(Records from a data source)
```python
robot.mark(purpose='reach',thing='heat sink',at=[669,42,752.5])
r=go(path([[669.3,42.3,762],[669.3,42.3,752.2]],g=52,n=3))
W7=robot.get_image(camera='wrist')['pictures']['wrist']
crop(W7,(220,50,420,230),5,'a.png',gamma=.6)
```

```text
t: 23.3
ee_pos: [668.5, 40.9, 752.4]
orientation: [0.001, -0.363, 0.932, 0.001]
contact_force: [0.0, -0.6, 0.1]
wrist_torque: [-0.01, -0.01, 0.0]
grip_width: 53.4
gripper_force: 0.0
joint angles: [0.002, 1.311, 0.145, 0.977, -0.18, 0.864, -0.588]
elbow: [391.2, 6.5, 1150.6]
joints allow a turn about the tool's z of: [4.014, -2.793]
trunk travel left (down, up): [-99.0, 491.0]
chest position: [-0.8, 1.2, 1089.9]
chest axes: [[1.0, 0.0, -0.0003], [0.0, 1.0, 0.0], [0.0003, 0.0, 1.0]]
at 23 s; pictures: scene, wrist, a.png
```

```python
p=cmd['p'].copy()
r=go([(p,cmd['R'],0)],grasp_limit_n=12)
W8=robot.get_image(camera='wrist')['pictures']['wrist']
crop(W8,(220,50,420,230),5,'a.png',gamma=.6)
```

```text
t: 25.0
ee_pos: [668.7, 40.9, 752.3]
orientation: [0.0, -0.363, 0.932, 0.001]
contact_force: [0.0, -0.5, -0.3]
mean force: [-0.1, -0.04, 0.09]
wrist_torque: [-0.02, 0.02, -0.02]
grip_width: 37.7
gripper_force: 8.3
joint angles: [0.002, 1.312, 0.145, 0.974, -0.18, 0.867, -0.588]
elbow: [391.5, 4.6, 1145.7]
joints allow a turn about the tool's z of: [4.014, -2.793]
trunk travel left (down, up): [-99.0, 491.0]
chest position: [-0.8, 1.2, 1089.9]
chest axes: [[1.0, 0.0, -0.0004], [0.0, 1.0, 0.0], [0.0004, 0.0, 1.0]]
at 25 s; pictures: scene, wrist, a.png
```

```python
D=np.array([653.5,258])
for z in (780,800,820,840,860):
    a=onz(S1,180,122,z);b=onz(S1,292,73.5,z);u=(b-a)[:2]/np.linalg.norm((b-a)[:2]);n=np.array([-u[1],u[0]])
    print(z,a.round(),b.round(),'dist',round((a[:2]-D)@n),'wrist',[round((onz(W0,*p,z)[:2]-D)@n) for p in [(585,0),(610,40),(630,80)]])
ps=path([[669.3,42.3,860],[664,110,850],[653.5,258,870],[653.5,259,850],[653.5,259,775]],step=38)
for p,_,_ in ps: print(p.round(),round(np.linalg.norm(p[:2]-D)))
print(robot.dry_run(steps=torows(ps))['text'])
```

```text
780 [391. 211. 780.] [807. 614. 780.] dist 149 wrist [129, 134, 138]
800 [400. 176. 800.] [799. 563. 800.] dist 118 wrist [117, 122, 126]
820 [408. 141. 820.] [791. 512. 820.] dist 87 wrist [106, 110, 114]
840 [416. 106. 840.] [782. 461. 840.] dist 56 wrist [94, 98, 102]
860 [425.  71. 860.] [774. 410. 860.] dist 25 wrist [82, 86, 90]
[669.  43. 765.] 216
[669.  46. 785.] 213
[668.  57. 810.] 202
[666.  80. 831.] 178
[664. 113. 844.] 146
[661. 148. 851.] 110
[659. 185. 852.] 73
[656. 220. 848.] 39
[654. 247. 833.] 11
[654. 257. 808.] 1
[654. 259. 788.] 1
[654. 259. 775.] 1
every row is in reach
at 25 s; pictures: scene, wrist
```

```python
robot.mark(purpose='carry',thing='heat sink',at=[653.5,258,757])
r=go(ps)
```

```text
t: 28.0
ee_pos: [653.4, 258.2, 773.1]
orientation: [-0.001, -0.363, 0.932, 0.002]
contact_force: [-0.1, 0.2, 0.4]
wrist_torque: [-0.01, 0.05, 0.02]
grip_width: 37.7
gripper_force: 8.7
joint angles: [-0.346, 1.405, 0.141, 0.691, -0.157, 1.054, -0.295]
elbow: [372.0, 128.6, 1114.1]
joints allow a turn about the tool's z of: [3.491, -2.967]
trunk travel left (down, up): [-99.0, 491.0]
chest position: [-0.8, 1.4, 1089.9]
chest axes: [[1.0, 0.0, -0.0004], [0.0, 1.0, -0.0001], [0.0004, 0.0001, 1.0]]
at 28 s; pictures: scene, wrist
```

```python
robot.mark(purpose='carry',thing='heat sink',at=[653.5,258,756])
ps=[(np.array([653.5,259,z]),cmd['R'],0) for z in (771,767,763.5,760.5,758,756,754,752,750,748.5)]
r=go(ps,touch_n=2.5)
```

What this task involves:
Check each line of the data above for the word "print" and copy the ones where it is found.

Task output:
    print(z,a.round(),b.round(),'dist',round((a[:2]-D)@n),'wrist',[round((onz(W0,*p,z)[:2]-D)@n) for p in [(585,0),(610,40),(630,80)]])
for p,_,_ in ps: print(p.round(),round(np.linalg.norm(p[:2]-D)))
print(robot.dry_run(steps=torows(ps))['text'])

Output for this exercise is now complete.